Aber würden ausländische Investoren durch eine höhere Gewerbesteuer nicht abgeschreckt? Schließlich gibt es diese Steuerart nur in Deutschland und Frankreich.

Die Firmen entscheiden nie nur nach Steuern. Wichtig sind der Markt und das Umfeld für die Mitarbeiter. Also: Gibt es einen Flughafen oder Kulturangebote? Genau das finanzieren wir mit der Gewerbesteuer.

Und Existenzgründer? Die meisten starten mit Verlusten, und schon würde die Gewerbesteuer zuschlagen.

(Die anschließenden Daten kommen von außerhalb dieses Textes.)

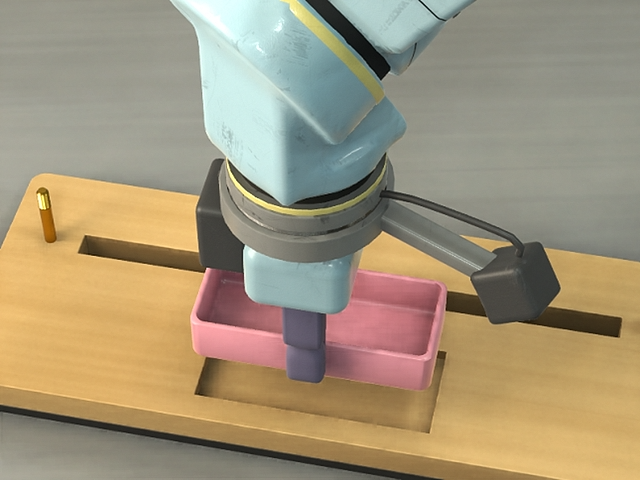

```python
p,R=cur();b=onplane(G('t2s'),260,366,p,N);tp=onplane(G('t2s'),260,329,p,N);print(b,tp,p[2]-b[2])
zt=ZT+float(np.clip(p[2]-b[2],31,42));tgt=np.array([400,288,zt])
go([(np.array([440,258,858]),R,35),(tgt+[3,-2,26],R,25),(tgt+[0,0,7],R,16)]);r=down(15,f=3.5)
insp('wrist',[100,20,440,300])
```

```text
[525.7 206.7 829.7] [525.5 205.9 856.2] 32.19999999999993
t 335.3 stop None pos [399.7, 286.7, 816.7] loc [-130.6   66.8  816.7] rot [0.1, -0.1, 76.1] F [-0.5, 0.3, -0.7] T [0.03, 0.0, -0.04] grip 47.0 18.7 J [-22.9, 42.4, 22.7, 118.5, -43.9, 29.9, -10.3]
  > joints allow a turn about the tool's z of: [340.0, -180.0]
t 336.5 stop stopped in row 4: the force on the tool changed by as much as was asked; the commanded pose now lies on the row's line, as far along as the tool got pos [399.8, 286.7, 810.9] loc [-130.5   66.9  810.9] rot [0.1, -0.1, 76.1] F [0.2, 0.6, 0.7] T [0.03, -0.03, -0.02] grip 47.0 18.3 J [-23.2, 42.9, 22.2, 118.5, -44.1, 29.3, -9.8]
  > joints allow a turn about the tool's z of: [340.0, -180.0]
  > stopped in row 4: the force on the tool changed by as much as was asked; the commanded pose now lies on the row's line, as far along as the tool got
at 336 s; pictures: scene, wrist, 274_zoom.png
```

Es gäbe hohe Freibeträge. Man könnte also Kredite von bis zu 600.000 Euro aufnehmen und müsste keine Gewerbesteuer zusätzlich zahlen. Und wie gesagt: Die Gemeinden sind immer bereit zu stunden, bis Gewinne fließen.

Auch Clement weiß, dass die Städte und Gemeinden mehr Geld brauchen. Als Alternative zu Ihrem Modell hat er vorgeschlagen, dass die Kommunen künftig 3 statt bisher 2,2 Prozent der Umsatzsteuer erhalten sollen.

Ein Horror.

Warum?

Dann wird von oben nach dem Gießkannenprinzip verteilt. Denn Politik bei knappen Kassen funktioniert immer so, dass alle gleich unzufrieden sein sollen. Damit würden große Städte benachteiligt, die die Infrastruktur auch für die Umlandgemeinden zur Verfügung stellen. Konkret: Frankfurt bezahlt die Oper, und die Eschborner nutzen sie. Das wollen wir weiterhin dadurch ausgleichen, dass wir den Hebesatz der Gewerbesteuer selbst festlegen. Denn vielen Unternehmen ist es viel wert, in der Innenstadt von Frankfurt präsent zu sein.